Constantino, M. J., Boswell, J. F., Coyne, A. E., Muir, H. J., Gaines, A. N., & Kraus, D. R. (2023). Therapist perceptions of their own measurement-based, problem-specific effectiveness. Journal of Consulting and Clinical Psychology, 91(8), 474–484. https://doi.org/10.1037/ccp0000813
Previous research showed that therapists may be over-confident about their effectiveness. In one study, 91% of therapists felt that they were more effective than 75% of their peers, and 100% of therapists felt that they were more effective than 50% of their peers. These therapist perceptions relative to their peers are statistically impossible. What is the impact of this over-confidence on patient outcomes? In this study, Constantino and colleagues evaluated the perceptions and outcomes of 50 therapists who treated 1,363 patients (about 27 patients per therapist). Most therapists practiced CBT, integrative, or interpersonal psychotherapy. Patients had a variety of problems including depression, anxiety, sleep, social functioning, etc. Patients self-report of symptoms in 12 problem domains (depression, anxiety, etc.) from pre to post treatment.
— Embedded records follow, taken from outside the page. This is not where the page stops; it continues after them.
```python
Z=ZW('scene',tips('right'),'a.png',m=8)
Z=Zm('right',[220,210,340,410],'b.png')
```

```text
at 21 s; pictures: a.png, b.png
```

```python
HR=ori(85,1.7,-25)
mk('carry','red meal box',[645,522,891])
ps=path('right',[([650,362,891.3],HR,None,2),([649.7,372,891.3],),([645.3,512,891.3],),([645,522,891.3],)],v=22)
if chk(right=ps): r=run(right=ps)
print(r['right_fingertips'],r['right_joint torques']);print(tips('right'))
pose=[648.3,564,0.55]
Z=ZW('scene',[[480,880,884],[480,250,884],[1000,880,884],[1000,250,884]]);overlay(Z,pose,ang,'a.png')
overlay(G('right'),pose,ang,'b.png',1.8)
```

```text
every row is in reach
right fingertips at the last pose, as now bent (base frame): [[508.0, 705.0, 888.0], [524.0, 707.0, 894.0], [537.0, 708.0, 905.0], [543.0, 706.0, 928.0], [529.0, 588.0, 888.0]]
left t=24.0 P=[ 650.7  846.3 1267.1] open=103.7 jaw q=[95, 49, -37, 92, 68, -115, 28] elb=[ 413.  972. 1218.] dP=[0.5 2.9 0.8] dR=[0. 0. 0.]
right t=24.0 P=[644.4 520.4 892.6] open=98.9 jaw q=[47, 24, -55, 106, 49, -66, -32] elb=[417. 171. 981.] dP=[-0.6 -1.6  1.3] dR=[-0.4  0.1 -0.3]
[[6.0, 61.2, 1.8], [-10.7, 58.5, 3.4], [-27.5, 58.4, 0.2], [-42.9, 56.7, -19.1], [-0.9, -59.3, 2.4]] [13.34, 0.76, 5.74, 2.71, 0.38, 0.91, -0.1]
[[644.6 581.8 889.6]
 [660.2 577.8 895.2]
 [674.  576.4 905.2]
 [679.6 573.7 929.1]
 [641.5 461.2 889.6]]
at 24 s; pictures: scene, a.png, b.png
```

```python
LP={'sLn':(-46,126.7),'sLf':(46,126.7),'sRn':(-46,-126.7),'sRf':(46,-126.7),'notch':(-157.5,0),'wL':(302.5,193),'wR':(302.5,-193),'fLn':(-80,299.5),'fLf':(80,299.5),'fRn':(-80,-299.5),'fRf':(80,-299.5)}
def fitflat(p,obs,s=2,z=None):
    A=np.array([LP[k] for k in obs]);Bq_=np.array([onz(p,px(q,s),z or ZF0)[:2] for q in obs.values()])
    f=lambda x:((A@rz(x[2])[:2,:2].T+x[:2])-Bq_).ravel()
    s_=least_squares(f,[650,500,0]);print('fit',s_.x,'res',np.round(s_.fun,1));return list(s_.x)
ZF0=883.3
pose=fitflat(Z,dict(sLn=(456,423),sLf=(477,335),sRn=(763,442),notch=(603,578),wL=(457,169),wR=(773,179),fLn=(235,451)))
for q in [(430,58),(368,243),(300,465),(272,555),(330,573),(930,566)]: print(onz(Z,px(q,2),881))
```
Therapists were asked to report on their perception of their effectiveness by rating from “mostly effective” to “mostly ineffective” for each patient problem domain. Then therapists’ ratings of their effectiveness were compared to their patients’ actual measurement-based outcomes from pre- to post-treatment. In this manner, therapists were classified as accurately estimating their outcomes, or as underestimating their outcomes, or as overestimating their outcomes compared to their patients’ outcome data. The researchers also controlled for case mix (complexity and size of the therapists’ caseload) and patient symptom severity at pre-treatment. For 7 of 12 patient problem domains, at least half of the therapists overestimated their own effectiveness. For the remaining 5 domains, most therapists accurately estimated their effectiveness. There were no domains for which most therapists underestimated their effectiveness. In 11 of the 12 patient problems, therapists were no better than chance at predicting their own effectiveness compared to patient rating. However, therapists who underestimation their effectiveness had patients with better outcomes at post-treatment, and this effect was stronger for patients with higher pre-treatment symptom severity. Conversely, therapists who overestimated their outcomes had patients with worse outcomes, and this effect was stronger for patients with higher pre-treatment symptom severity.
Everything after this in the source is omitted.